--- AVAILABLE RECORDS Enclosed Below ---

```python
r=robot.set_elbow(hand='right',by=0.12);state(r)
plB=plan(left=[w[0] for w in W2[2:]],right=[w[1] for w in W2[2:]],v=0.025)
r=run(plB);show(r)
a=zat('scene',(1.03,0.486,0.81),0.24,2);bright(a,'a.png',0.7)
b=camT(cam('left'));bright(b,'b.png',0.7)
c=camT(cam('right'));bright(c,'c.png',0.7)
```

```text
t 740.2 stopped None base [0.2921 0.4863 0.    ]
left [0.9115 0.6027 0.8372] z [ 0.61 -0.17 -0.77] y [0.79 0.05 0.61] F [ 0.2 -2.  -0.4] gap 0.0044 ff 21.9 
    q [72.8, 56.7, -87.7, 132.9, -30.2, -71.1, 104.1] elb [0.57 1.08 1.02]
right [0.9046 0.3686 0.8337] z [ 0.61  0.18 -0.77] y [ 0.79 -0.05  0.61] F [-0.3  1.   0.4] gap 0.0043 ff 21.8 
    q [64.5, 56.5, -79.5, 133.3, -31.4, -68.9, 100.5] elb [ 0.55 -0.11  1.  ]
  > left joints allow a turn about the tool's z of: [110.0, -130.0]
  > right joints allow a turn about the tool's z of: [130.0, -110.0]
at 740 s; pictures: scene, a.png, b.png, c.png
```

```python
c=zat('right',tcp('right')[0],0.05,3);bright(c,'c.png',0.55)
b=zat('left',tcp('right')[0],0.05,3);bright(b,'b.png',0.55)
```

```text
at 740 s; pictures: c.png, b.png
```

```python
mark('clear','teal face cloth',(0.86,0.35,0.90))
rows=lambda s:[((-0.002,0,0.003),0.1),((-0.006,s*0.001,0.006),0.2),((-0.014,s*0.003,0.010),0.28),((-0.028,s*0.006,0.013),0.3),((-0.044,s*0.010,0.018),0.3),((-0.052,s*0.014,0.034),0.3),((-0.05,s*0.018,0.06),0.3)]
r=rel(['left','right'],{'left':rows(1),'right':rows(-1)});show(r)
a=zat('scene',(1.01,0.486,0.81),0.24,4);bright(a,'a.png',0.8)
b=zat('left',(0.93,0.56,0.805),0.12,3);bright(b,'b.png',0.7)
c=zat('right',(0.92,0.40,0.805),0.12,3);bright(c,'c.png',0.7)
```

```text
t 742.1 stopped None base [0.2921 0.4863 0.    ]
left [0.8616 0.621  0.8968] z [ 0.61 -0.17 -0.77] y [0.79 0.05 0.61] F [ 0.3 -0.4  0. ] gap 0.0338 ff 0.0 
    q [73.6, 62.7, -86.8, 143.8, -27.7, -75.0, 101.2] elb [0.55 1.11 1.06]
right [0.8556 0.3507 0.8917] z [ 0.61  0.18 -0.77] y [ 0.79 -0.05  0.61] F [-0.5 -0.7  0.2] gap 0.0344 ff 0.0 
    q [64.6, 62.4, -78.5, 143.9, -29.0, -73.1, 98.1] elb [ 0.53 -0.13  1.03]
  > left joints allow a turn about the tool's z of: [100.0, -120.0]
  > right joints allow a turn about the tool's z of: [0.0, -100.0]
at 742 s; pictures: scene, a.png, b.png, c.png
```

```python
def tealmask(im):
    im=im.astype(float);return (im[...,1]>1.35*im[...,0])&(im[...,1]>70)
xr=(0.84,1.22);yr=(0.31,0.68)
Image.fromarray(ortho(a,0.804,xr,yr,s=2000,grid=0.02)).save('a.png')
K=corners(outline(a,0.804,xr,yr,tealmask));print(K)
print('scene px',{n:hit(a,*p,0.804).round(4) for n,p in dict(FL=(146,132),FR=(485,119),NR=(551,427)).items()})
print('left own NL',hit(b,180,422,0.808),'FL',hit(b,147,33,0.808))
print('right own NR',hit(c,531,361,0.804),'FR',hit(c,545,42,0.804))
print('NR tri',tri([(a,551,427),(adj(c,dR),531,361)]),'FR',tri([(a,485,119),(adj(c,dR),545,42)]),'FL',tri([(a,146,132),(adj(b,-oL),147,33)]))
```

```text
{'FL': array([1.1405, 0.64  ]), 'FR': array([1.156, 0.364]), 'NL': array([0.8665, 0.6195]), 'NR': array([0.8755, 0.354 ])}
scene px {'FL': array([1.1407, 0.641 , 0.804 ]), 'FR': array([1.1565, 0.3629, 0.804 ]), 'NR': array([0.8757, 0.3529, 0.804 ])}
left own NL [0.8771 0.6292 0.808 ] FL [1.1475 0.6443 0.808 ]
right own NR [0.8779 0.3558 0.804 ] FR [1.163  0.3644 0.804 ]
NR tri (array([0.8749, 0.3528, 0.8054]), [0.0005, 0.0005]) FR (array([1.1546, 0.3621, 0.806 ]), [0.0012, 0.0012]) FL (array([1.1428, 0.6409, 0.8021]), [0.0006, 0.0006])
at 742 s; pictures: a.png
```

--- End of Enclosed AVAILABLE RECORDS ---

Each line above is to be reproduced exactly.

```python
r=robot.set_elbow(hand='right',by=0.12);state(r)
plB=plan(left=[w[0] for w in W2[2:]],right=[w[1] for w in W2[2:]],v=0.025)
r=run(plB);show(r)
a=zat('scene',(1.03,0.486,0.81),0.24,2);bright(a,'a.png',0.7)
b=camT(cam('left'));bright(b,'b.png',0.7)
c=camT(cam('right'));bright(c,'c.png',0.7)
```

```text
t 740.2 stopped None base [0.2921 0.4863 0.    ]
left [0.9115 0.6027 0.8372] z [ 0.61 -0.17 -0.77] y [0.79 0.05 0.61] F [ 0.2 -2.  -0.4] gap 0.0044 ff 21.9 
    q [72.8, 56.7, -87.7, 132.9, -30.2, -71.1, 104.1] elb [0.57 1.08 1.02]
right [0.9046 0.3686 0.8337] z [ 0.61  0.18 -0.77] y [ 0.79 -0.05  0.61] F [-0.3  1.   0.4] gap 0.0043 ff 21.8 
    q [64.5, 56.5, -79.5, 133.3, -31.4, -68.9, 100.5] elb [ 0.55 -0.11  1.  ]
  > left joints allow a turn about the tool's z of: [110.0, -130.0]
  > right joints allow a turn about the tool's z of: [130.0, -110.0]
at 740 s; pictures: scene, a.png, b.png, c.png
```

```python
c=zat('right',tcp('right')[0],0.05,3);bright(c,'c.png',0.55)
b=zat('left',tcp('right')[0],0.05,3);bright(b,'b.png',0.55)
```

```text
at 740 s; pictures: c.png, b.png
```

```python
mark('clear','teal face cloth',(0.86,0.35,0.90))
rows=lambda s:[((-0.002,0,0.003),0.1),((-0.006,s*0.001,0.006),0.2),((-0.014,s*0.003,0.010),0.28),((-0.028,s*0.006,0.013),0.3),((-0.044,s*0.010,0.018),0.3),((-0.052,s*0.014,0.034),0.3),((-0.05,s*0.018,0.06),0.3)]
r=rel(['left','right'],{'left':rows(1),'right':rows(-1)});show(r)
a=zat('scene',(1.01,0.486,0.81),0.24,4);bright(a,'a.png',0.8)
b=zat('left',(0.93,0.56,0.805),0.12,3);bright(b,'b.png',0.7)
c=zat('right',(0.92,0.40,0.805),0.12,3);bright(c,'c.png',0.7)
```

```text
t 742.1 stopped None base [0.2921 0.4863 0.    ]
left [0.8616 0.621  0.8968] z [ 0.61 -0.17 -0.77] y [0.79 0.05 0.61] F [ 0.3 -0.4  0. ] gap 0.0338 ff 0.0 
    q [73.6, 62.7, -86.8, 143.8, -27.7, -75.0, 101.2] elb [0.55 1.11 1.06]
right [0.8556 0.3507 0.8917] z [ 0.61  0.18 -0.77] y [ 0.79 -0.05  0.61] F [-0.5 -0.7  0.2] gap 0.0344 ff 0.0 
    q [64.6, 62.4, -78.5, 143.9, -29.0, -73.1, 98.1] elb [ 0.53 -0.13  1.03]
  > left joints allow a turn about the tool's z of: [100.0, -120.0]
  > right joints allow a turn about the tool's z of: [0.0, -100.0]
at 742 s; pictures: scene, a.png, b.png, c.png
```

```python
def tealmask(im):
    im=im.astype(float);return (im[...,1]>1.35*im[...,0])&(im[...,1]>70)
xr=(0.84,1.22);yr=(0.31,0.68)
Image.fromarray(ortho(a,0.804,xr,yr,s=2000,grid=0.02)).save('a.png')
K=corners(outline(a,0.804,xr,yr,tealmask));print(K)
print('scene px',{n:hit(a,*p,0.804).round(4) for n,p in dict(FL=(146,132),FR=(485,119),NR=(551,427)).items()})
print('left own NL',hit(b,180,422,0.808),'FL',hit(b,147,33,0.808))
print('right own NR',hit(c,531,361,0.804),'FR',hit(c,545,42,0.804))
print('NR tri',tri([(a,551,427),(adj(c,dR),531,361)]),'FR',tri([(a,485,119),(adj(c,dR),545,42)]),'FL',tri([(a,146,132),(adj(b,-oL),147,33)]))
```

```text
{'FL': array([1.1405, 0.64  ]), 'FR': array([1.156, 0.364]), 'NL': array([0.8665, 0.6195]), 'NR': array([0.8755, 0.354 ])}
scene px {'FL': array([1.1407, 0.641 , 0.804 ]), 'FR': array([1.1565, 0.3629, 0.804 ]), 'NR': array([0.8757, 0.3529, 0.804 ])}
left own NL [0.8771 0.6292 0.808 ] FL [1.1475 0.6443 0.808 ]
right own NR [0.8779 0.3558 0.804 ] FR [1.163  0.3644 0.804 ]
NR tri (array([0.8749, 0.3528, 0.8054]), [0.0005, 0.0005]) FR (array([1.1546, 0.3621, 0.806 ]), [0.0012, 0.0012]) FL (array([1.1428, 0.6409, 0.8021]), [0.0006, 0.0006])
at 742 s; pictures: a.png
```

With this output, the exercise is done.